Nov 03, 2016

Amazigh: Protests Arise in Morocco after Death of Fish Vendor


Photo courtesy of: AFP Photo/Fadel Senna 2016 @YahooNews

Massive protests have erupted in Morocco after the death of fish vendor Mohsin Fikri on 28 October 2016. Fikri was crushed by a garbage truck in the city of Al-Hoceima when he tried to retrieve his fish which had been confiscated by the police. According to the World Amazigh Congress (CMA), the tragedy is but one example of the government’s ruthless abuse of power against ordinary citizens, as well as of the overall disregard and economic marginalization of the Amazigh-populated Rif region. In many of the rallies sparked by this latest injustice, the Amazigh flag was waved alongside the Rifian flag, the emblem of the Rif’s pro-democracy, regional movement.
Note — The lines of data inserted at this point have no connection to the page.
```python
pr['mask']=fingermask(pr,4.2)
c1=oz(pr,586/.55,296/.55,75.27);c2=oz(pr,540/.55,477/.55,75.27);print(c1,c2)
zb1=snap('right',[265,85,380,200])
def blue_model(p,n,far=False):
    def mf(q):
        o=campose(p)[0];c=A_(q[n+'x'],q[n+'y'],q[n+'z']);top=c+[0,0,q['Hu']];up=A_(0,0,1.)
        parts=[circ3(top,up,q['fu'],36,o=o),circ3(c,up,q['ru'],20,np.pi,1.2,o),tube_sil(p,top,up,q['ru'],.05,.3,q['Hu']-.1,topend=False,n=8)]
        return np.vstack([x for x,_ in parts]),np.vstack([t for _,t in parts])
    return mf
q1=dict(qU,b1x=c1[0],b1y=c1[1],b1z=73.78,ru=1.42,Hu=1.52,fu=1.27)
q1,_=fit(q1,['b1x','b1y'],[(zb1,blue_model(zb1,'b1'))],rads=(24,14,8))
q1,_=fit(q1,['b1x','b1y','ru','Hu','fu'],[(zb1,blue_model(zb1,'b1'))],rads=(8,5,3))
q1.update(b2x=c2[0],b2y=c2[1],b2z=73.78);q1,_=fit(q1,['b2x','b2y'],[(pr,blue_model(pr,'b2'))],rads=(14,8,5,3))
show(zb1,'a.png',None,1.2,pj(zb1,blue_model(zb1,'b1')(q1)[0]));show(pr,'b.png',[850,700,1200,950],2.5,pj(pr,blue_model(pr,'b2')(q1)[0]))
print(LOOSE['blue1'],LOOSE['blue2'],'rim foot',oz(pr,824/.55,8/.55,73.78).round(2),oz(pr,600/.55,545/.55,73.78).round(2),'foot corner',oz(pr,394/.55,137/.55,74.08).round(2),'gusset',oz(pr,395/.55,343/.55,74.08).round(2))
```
The article below was published by Nationalia:

Rif and Amazigh flags appear in many pictures of the protests that these days are taking place in Morocco after the death of a fish vendor crushed by a garbage truck. Disappointment with government policies, corruption and economic problems converge in the protests in Rif with a sense of regional alienation.

"Hogra" is a word that means both contempt, abuse of authority and injustice. The word is being heard a lot these days in Al-Hoceima, the city in Morocco's northern Rif region where young man Mohsin Fikri died on October 28 [2016] crushed inside the garbage collection truck, while trying to recover some of his fish that the Police had confiscated.

His death —which evokes that of Tunisian fruit seller Mohamed Bouazizi in 2010, which sparked the Arab Springs— has led thousands of people in the streets, not only Al-Hoceima but also in other cities. Protesters are demanding an investigation into the facts —which the government has promised— and an end to abuses of power against citizens.

But in Al-Hoceima, social hogra merges with another sense of abandonment, that of the Amazigh-populated Rif region, which suffers from high unemployment rates and economic marginalization.

"This drama is that of disregard of people from those in power (police officers, gendarmes, administration, Makhzen)," a World Amazigh Congress (CMA) statement undersigned by its president Kamira Nait Sid reads. "It is also the drama of poverty in this Amazigh Rif region, which for decades has been marginalized and relegated just because its people refused to submit to the Makhzen," that is, the network of the power centered around the king.

Morocco's National Federation of Amazigh Associations (FNAA), meanwhile, has called on "all components of the Amazigh people" and "Moroccan human rights and democracy bodies" to fight "against Islamist obscurantism and racist Arabism." The Moroccan government is headed by the Islamist Party of Justice and Development (PJD).